Mar. 28, 2009 The activity in one brain structure can predict people's preferences, according to new research in the March 25 issue of The Journal of Neuroscience. The study shows that even when people rate options similarly, they will choose the one that causes more activation in the caudate nucleus, a brain region involved in anticipating reward.
The study also shows that after a decision is made, caudate nucleus activity increases for the selected option and decreases for the rejected one. The findings help to explain a classic finding in psychology.
In 1956, psychologists showed that after choosing between two similar home appliances, women subsequently claimed that the one they picked was better and the one they rejected was worse than they originally thought. In the current study, the researchers, led by Tali Sharot, PhD, a British Academy postdoctoral fellow at the Wellcome Trust Centre for Neuroimaging at University College London, used functional brain imaging to explain why people reevaluate their options after making decisions. The research team also included Raymond Dolan, MD, the director of the Centre, and Benedetto De Martino, PhD.

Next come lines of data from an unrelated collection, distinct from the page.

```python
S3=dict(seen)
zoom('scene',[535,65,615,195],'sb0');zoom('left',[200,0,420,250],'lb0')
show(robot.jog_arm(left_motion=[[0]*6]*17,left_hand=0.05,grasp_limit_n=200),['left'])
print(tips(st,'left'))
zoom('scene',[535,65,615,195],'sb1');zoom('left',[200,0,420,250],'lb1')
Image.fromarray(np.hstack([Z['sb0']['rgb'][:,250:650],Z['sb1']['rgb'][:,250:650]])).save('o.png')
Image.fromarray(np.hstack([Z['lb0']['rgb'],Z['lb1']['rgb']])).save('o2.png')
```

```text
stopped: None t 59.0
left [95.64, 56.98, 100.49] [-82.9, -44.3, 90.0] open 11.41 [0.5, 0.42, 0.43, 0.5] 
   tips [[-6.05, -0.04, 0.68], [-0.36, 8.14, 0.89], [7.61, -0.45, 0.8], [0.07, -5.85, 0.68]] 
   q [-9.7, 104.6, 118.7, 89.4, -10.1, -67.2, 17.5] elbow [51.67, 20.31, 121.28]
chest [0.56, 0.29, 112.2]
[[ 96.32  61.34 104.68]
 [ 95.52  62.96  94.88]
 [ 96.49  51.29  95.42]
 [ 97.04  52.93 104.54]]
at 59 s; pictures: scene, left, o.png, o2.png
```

"The authors here repeat a version of the classic experiment, but now they can look inside the head and see how parts of the brain behave while people are making and evaluating choices," said Daniel Hommer, MD, at the National Institute of Alcohol Abuse and Alcoholism, an expert on brain systems involved in motivation and emotion who was not affiliated with the study.
The researchers imaged people's brains as they imagined vacationing in 80 different destinations around the world. After rating how much they would like to travel to each location, participants were asked to decide between similarly rated options — for example, Greece or Thailand. Participants then imagined and rated each location again, and their brains were imaged a second time.
Participants tended to choose the location that most activated the caudate nucleus during the first imaging session. In fact, the researchers found that this brain activity, which indicates anticipated reward, could predict where the subjects chose to vacation, even when thoughts of both options were similarly pleasurable. "In other words the part of our brain that attaches emotional significance to things actually 'likes' the thing we are going to pick more to begin with," Hommer said.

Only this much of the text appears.